Однако Пепик тщетно прислушивается: ничто не нарушает глубокой ночной тишины, слышится только легкое дыхание матери. И совсем не слышно похрапывания отца, хотя другой раз… Постой… Постой!.. Значит, он тоже не спит! И тоже, как и он, Пепик, слушает, ждет… страдает.
— Папа!.. — тревожным шепотом спрашивает Пепик в темноте.
— Ну, чего блажишь? Спи! — глухо доносится отцовский голос, но не с постели, как ждал Пепик, а от окна.
Так и есть! Должно быть, отец прижался горячим лбом к холодному оконному стеклу. А может быть, вглядывается в темную улицу, ищет ответа на невысказанный, но мучительный вопрос, который терзает и Пепика.
— Папа… а до утра не начнется? — не утерпев, спрашивает шепотом Пепик, словно боясь выдать свою тайну.
— Нет, наверное… — рассеянно отвечает отец. Но тут же спохватывается: — А о чем это ты?
— Ну, о чем… — снова шепчет, как заговорщик, Пепик. — О свободе!..

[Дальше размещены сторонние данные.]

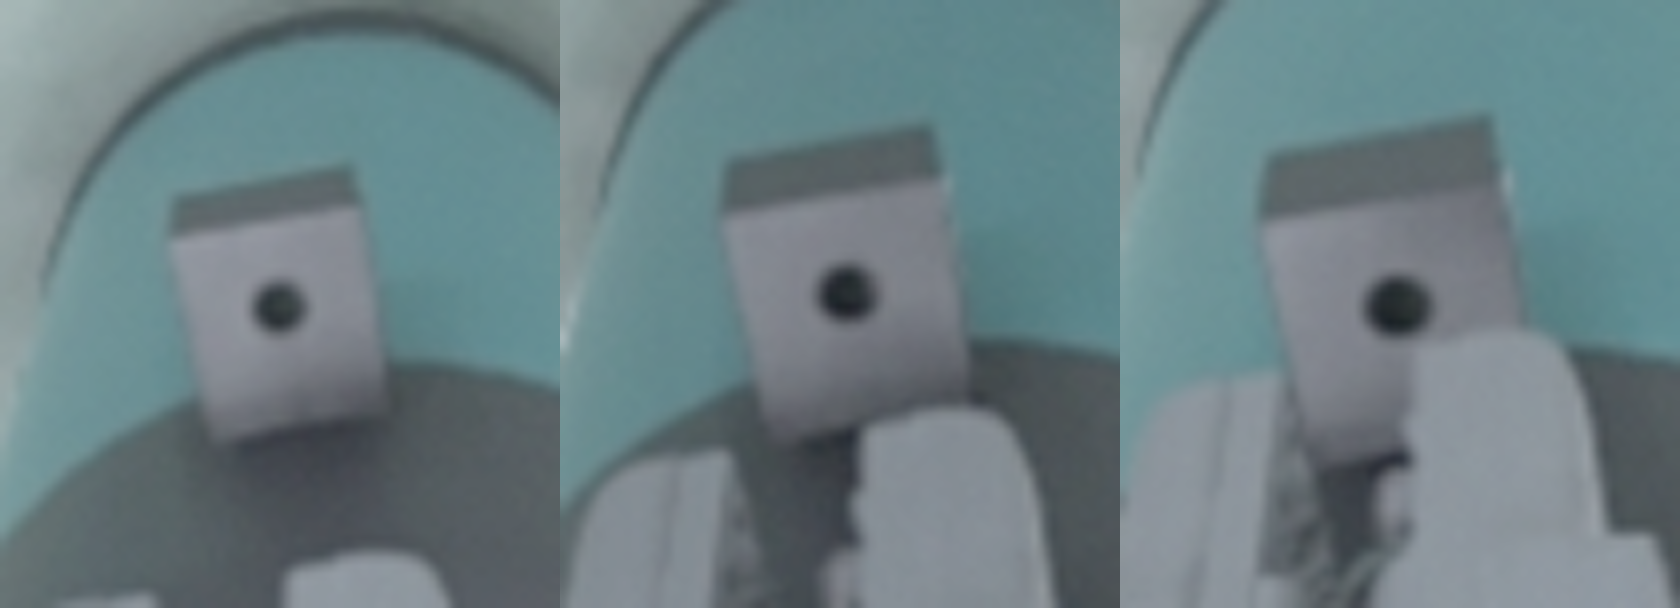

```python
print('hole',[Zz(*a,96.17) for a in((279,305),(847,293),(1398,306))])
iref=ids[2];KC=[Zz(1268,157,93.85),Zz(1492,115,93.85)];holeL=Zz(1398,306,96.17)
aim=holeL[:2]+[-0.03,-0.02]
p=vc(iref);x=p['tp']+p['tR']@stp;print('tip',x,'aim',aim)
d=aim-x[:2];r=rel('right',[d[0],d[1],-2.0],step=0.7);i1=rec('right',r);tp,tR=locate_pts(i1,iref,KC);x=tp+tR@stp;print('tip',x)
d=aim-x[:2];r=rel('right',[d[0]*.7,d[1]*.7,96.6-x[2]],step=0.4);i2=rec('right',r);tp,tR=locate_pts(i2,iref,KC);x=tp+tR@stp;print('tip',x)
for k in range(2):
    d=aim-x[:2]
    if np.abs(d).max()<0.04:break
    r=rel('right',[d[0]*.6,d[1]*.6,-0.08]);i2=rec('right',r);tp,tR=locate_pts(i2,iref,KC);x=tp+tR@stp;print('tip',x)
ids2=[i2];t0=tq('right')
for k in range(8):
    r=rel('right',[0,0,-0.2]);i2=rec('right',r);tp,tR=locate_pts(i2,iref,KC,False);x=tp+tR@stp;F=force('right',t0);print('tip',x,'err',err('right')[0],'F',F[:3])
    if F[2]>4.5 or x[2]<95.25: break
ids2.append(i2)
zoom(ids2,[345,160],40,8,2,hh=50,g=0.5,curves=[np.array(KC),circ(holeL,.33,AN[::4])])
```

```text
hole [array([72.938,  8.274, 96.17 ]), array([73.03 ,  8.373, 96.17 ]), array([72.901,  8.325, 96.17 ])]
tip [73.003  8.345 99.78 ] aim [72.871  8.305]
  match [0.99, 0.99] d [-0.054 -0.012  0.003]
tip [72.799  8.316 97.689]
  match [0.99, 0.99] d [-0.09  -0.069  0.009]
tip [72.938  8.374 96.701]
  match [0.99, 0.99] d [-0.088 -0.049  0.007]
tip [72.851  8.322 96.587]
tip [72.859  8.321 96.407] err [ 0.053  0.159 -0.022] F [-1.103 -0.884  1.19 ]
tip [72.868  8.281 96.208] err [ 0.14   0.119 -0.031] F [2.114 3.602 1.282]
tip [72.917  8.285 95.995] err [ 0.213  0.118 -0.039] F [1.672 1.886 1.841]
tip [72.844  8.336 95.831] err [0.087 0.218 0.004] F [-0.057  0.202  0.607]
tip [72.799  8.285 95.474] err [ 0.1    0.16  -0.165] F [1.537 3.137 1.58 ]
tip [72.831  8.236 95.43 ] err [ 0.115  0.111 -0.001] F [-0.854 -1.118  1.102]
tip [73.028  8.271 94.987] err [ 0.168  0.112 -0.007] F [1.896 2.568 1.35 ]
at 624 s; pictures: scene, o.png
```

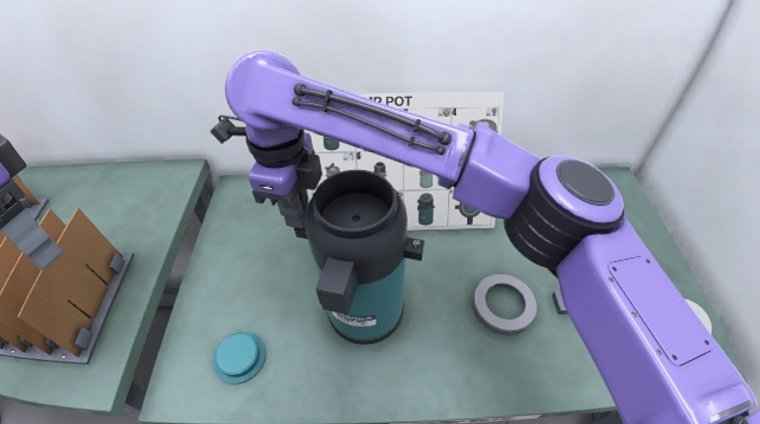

И вдруг он соображает, что сказал глупость. Свобода не начинается. Свобода приходит! И перед главами Пепика вдруг возникает старинная картина, которая висит у отца в мастерской над станком. Она запылилась, по углам пожелтела, в одном месте на ней пятно от сырости — как-то после дождя протекла крыша в мастерской. Но все это ничего не значит! На картине изображена девушка с трехцветным знаменем в одной руке, на ее голове пламенеет красная шапочка, а в другой руке она держит ружье со штыком. Для Пепика это самая прекрасная картина, какую он видел в жизни.

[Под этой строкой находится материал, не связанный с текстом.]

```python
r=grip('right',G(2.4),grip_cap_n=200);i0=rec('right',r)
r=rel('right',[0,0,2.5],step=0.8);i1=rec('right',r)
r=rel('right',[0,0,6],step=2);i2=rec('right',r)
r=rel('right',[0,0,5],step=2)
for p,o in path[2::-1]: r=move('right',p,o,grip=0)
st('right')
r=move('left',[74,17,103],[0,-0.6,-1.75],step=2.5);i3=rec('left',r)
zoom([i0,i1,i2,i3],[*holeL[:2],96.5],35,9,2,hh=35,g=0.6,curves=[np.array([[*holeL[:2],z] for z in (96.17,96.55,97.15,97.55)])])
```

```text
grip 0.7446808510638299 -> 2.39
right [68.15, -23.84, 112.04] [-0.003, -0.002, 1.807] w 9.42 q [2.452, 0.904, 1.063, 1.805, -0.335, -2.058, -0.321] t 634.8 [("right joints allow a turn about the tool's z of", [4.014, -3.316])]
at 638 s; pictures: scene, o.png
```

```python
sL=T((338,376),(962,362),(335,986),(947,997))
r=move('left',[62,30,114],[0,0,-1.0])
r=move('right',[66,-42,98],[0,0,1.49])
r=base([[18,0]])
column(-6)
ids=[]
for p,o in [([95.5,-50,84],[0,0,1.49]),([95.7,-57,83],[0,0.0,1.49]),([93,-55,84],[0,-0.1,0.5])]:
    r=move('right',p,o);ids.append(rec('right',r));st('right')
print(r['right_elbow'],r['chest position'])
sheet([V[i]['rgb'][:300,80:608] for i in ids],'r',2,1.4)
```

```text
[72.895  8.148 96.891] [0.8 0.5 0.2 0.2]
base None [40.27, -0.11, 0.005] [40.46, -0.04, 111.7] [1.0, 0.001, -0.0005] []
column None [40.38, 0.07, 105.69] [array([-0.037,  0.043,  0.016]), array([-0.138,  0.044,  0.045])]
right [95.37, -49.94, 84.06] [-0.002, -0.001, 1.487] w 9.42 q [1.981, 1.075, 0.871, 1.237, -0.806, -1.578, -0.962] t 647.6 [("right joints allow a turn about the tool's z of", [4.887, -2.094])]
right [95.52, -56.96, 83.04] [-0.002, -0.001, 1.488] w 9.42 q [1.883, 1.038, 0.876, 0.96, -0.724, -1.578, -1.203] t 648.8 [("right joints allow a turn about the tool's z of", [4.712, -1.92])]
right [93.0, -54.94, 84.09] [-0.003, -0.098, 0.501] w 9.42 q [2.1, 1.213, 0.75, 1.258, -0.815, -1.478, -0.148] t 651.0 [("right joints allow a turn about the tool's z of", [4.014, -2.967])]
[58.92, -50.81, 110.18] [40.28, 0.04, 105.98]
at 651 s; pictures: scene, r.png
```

Город позади девушки окутан дымом пожаров, а рядом с ней смело идут в бой люди с ружьями и саблями. Слева, рядом с девушкой, бежит паренек в берете. Лицо его светится радостью. В обеих руках он держит по пистолету — должно быть, он только что выстрелил из них. Да! Ведь прямо у его ног лежат поверженные враги — «наемники тирании», как называл их покойный дедушка. И всякий раз, когда Пепик стоит у тисков в отцовской мастерской и пилит или режет латунь и железо, он не может налюбоваться на эту чудесную картину. Она называется «Свобода на баррикадах».
Отец вечно спорит из-за нее с матерью.
«Снял бы ты ее от греха подальше, отец!.. Не доведет она до добра!» — умоляла она его, когда в сорок втором году неподалеку отсюда, за мостом в Голешовичках, застрелили этого кровожадного зверя Гейдриха.
«Ни за что на свете! Ее повесил мой отец, и она будет висеть, пока я жив!»
Пришлось матери замолчать. Нет, тут с отцом шутки были плохи. Картина провисела всю войну, висит там и посейчас, и Пепик Гошек снова и снова любуется Свободой и пареньком. А не похож ли он на Пепика? Ну конечно! Удивительное сходство! Если бы у Пепика был брат, ом выглядел бы именно так! Правда, у Пепика нос длиннее, горбинкой или «закорючкой», как шутливо говорит отец, когда Пепик слишком долго разглядывает себя в зеркале, но выражение лица Пепика точь-в-точь как у паренька на картине.
В темноте отец неслышно подходит к постели сына.
— Ты в своем уме, Пепик? — тихо спрашивает он. — Почему ты болтаешь что-то о свободе?
— Потому что… потому что… — сбивчиво бормочет Пепик, — завтра все обязательно начнется! Завтра мы выгоним из Праги всех гитлеровцев!
— Шальной ты у меня малый! — ворчит отец, дотрагиваясь до плеча Пепика. — И где ты подхватил этакую глупость?
— Глупость? Как будто сами вы не знаете! Вся Прага только и говорит об этом! Уже сегодня стреляли… — выкладывает Пепик чуть слышно, чтобы не разбудить мать.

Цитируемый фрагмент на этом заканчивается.